A MOTHER and daughter duo have left people scratching their heads because of how similar they look.
Amber Boone and her daughter Jazmynne often get mistaken for sister or even twins because of their near identical looks.
In a decent video Amber shared to TikTok, the pair sported the same blonde hair style complete with loose waves and a fringe and matching black T-shirts.
“POV: people think mother [and] daughter are sisters” the text reads over the video.
Amber and Jazmynne mime along to a viral sound in the clip, point out how they’re “not the same person.”
The viral clip left people’s jaws on the floor, as they were convinced they couldn’t possibly be a mum and daughter.
“I’m not going to lie I had to rewatch a couple of times because I thought it was edited to look like two people,” one said.
NOPE you cannot convince me. I used to think you were sisters in the beginning, beautiful,” another commented.
And a third chimed in: “Who is the mum and who is the daughter?”

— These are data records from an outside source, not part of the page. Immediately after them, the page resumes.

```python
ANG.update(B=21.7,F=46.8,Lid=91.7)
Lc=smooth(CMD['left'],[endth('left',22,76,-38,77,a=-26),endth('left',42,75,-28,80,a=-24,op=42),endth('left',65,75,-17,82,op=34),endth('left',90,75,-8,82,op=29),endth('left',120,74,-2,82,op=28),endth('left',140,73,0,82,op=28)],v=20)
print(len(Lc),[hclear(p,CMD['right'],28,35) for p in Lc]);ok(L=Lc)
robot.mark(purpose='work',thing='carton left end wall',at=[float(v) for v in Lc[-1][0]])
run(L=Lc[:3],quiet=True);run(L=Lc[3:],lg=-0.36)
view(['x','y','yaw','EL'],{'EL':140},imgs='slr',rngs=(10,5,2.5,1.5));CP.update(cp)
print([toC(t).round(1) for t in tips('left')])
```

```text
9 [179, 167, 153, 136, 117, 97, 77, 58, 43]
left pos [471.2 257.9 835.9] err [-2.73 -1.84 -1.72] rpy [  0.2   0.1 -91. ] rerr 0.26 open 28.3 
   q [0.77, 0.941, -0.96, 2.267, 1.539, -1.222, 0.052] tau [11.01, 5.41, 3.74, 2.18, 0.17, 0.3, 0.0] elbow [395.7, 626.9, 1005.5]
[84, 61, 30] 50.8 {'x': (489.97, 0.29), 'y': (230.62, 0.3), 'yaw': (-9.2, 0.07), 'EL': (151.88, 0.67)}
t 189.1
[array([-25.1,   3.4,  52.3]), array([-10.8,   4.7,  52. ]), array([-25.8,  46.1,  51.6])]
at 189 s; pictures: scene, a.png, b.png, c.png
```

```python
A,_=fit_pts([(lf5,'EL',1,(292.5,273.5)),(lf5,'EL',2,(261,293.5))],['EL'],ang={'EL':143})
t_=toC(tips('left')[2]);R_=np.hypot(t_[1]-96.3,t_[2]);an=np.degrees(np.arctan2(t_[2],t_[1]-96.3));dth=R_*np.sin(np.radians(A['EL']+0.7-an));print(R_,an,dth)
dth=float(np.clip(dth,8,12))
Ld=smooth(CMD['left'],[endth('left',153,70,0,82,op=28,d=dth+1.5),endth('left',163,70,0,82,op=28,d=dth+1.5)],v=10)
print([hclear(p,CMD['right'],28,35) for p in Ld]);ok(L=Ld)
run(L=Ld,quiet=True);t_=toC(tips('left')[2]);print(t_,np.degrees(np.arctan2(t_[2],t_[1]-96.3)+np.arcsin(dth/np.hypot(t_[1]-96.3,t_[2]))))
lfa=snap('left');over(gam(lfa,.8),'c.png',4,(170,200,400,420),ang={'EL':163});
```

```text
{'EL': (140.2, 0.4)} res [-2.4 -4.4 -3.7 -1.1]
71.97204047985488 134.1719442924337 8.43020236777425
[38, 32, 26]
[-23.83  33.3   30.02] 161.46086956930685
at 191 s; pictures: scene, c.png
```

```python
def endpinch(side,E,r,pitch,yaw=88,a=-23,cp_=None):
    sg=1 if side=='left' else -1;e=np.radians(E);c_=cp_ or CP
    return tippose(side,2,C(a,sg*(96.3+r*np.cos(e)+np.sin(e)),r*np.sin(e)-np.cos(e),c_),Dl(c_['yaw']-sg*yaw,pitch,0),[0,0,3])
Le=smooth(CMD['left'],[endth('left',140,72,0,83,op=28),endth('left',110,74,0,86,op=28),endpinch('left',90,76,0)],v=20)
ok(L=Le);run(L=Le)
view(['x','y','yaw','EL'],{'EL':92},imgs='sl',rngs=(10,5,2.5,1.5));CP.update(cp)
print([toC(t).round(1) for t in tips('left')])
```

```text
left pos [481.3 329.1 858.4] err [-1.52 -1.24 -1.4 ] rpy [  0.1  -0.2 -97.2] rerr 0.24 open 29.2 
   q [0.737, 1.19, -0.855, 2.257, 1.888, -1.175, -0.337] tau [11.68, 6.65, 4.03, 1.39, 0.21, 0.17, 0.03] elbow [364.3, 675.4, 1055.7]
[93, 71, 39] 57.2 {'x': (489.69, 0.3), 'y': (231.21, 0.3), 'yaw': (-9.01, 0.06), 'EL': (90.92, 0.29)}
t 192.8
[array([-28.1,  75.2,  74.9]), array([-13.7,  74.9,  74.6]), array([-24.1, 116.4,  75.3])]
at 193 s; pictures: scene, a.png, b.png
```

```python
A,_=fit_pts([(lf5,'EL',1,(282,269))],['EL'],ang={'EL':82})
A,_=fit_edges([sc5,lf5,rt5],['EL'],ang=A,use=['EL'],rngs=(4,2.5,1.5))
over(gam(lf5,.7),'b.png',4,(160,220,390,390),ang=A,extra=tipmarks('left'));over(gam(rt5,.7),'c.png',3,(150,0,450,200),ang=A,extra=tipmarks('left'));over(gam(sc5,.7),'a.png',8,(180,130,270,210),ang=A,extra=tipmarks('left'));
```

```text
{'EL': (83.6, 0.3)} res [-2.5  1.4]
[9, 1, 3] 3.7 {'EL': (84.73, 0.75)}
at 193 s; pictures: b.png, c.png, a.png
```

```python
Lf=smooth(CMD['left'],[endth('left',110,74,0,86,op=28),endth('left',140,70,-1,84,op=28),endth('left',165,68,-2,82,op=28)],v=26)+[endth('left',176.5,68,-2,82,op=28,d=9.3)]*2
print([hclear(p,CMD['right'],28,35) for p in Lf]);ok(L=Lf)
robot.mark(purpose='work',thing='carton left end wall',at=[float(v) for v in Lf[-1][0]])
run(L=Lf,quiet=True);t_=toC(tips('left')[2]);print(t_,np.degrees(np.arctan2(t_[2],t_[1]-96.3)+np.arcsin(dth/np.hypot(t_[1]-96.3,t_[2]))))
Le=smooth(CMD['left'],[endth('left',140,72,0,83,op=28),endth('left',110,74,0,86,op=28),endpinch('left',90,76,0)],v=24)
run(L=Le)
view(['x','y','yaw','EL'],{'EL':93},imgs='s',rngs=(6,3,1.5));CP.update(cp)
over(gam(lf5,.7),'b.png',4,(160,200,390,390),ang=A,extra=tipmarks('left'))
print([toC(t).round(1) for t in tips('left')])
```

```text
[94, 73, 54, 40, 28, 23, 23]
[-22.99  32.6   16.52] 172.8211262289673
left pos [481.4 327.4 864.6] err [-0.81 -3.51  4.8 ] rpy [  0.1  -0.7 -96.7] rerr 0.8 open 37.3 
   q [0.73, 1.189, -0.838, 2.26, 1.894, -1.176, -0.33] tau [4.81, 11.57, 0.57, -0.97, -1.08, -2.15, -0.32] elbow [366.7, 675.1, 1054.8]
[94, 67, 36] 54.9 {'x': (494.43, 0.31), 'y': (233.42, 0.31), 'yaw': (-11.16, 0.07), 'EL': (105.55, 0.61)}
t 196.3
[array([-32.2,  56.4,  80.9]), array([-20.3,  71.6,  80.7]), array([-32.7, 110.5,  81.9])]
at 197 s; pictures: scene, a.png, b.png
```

“I can’t stop watching, you look exactly the same lol,” someone else wrote.
The similarities are impressive – Amber became a mum at just 14 and then became a grandmother at 31, she revealed in a previous video, meaning she’s closer in age to her daughter than most parents.
Previously, Amber opened up about what it was like to have a baby at such a young age.
“The days leading up to my due date and thereafter, I begged the doctor to induce me, take her by C-section, literally do anything they possibly could to get that child out of my body because I was absolutely miserable,” she explained.
However, she went on to claim that the doctors “refused.”
“The baby was laying on a nerve of mine which means when she’d move in certain positions, I’d lose feeling in my legs and just drop to the ground,” she explained.
“It was very painful.”
She alleged she was told that if her child was over 8lb they’d have to take her by c-section because her birth canal was not large enough to push out an 8lb baby.
The young mum, who at this point was going to the doctor every other day to monitor her progress, explained how one day, she then woke up with the worst pain she’s ever experienced in her life – and she knew her contractions had started.
“A little 14-year-old me goes to wake my mummy up…I took my little butt downstairs, got in the shower and proceeded to do my hair in those little twisties that we used to do back in 2000.
“My mum drove me to my boyfriend’s house where he’s arguing with his mum about lunch money.”
She explained how they all arrived the the hospital together and Amber says from there, word was getting around her school that she was in labour.
“All my friends were coming and visiting me – at one point I had about 35 people in my room while I was in active labour,” she claimed.
However, with her labour progressing slowly, doctors eventually kicked everyone out and decided to break her waters.
Amber, who reluctantly opted for an epidural to reduce the pain, said it knocked her “clean out.”
She recalls: “After about 22 hours of labour, they woke me up and was like, ‘you have to push now’ and I was like ‘nooo, I want to go back to sleep‘…so they turned my epidural all the way down just for an hour and a half.
“They were trying to prevent me from ripping down towards my bottom so I ripped up towards my pee hole and that was incredibly painful.”
Amber, whose daughter was born weighing 8lbs 1oz, continued: “She was bruised, her entire face was bruised, she had popped blood vessels, my entire pelvic area inside and out was bruised.”
She concluded: “I honestly do feel like the medical staff and doctors were a little more harsh with me because of my age.
“I don’t know if they were trying to discourage me from doing it gain or whatever…
“I also think because of my age I didn’t get the birthing experience I wanted because I didn’t know how to speak up for myself.”
UK Teen Mum Statistics
Teen pregnancies in the UK have been decreasing considerably since 2007…
The under-18 conception rate has decreased considerably since 2007, reports Nuffield Trust.
Between 2007 and 2021, the under-18 conception rate in England and Wales decreased by 68%, from 42 per 1,000 women to 13 per 1,000 women.
This resulted in 13,131 under-18 conceptions in England and Wales in 2021.